Notificati 13 avvisi di garanzia per il caso della donna morta dopo il parto

AGI – Tredici avvisi di garanzia sono stati notificati dalla Procura di Taranto ad altrettanti medici dell’ospedale Santissima Annunziata della città dopo la morte, avvenuta nei giorni scorsi, di una 28enne a seguito del parto con taglio cesareo (nessuna complicazione per la bambina, regolarmente venuta alla luce).
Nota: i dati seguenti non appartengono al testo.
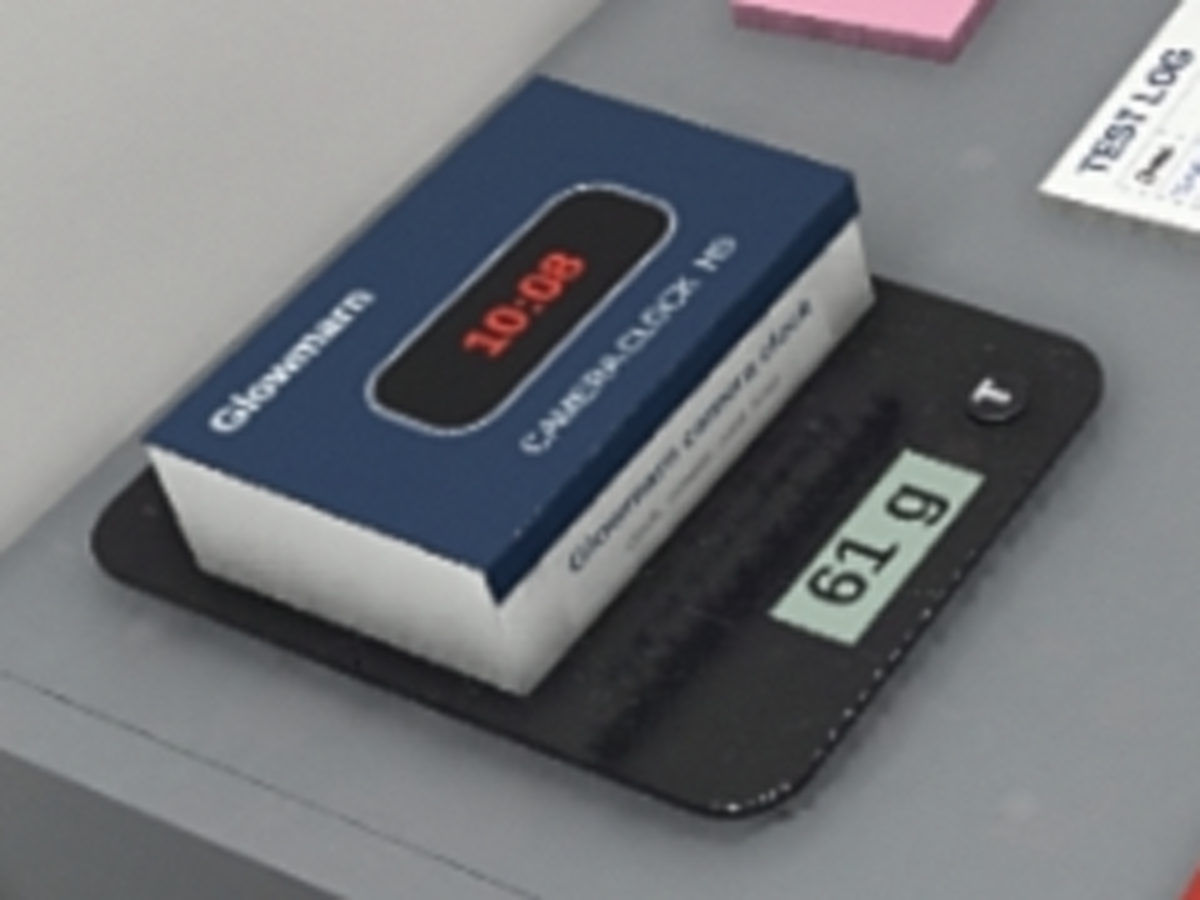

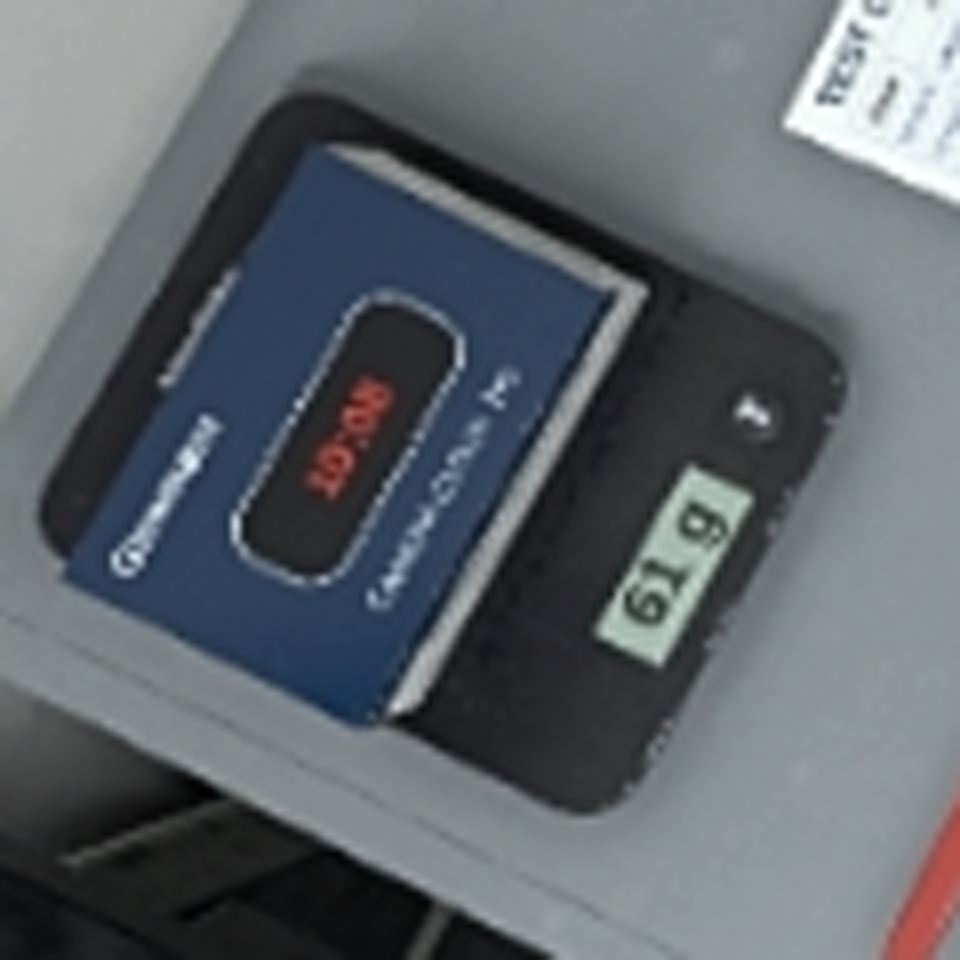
L’ipotesi di reato formulata dal pm Antonio Natale che segue il caso, è quella di omicidio colposo. Domani pomeriggio, intanto, avrà luogo l’autopsia sul corpo della donna disposta dallo stesso magistrato. La eseguirà il medico legale Biagio Solarino di Bari.

Sarà presente anche il consulente medico incaricato dalla famiglia della vittima.

L’inchiesta era già partita d’ufficio da parte della Procura con l’acquisizione delle cartelle cliniche e della documentazione relativa alla giovane donna. Subito dopo la famiglia della giovane ha sporto denuncia ai Carabinieri. Anche l’Asl ha aperto un approfondimento sul caso. Secondo quanto affermato dall’Asl di Taranto, la 28enne era alla 40esima settimana di gestazione della sua prima gravidanza.

E’ stata ricoverata all’ospedale SS. Annunziata per rottura prematura delle membrane e, avendo richiesto di non proseguire con l’induzione al parto, è stata sottoposta a taglio cesareo. “Dopo l’intervento, le verifiche post operatorie – precisa l’Asl – hanno rivelato una riduzione dell’emoglobina, compatibile con l’intervento chirurgico”.

Dopo un breve intervallo, dice l’Asl, “è stato programmato un ulteriore controllo che ha evidenziato una anemia severa: emorragia. Il personale sanitario ha immediatamente attivato tutte le procedure necessarie, ma la giovane è andata in arresto cardiaco”.

“E’ stata posta in atto ogni procedura prevista dal protocollo ed è stato eseguito un intervento chirurgico d’emergenza ma, purtroppo, per la donna non c’è stato nulla da fare” specifica l’Asl. In quanto alla neonata, “che alla nascita pesava 2580 grammi, è in buone condizioni di salute – afferma l’Asl Taranto – ed è attualmente seguita dal personale dell’Unità Operativa di Neonatologia del nosocomio tarantino”.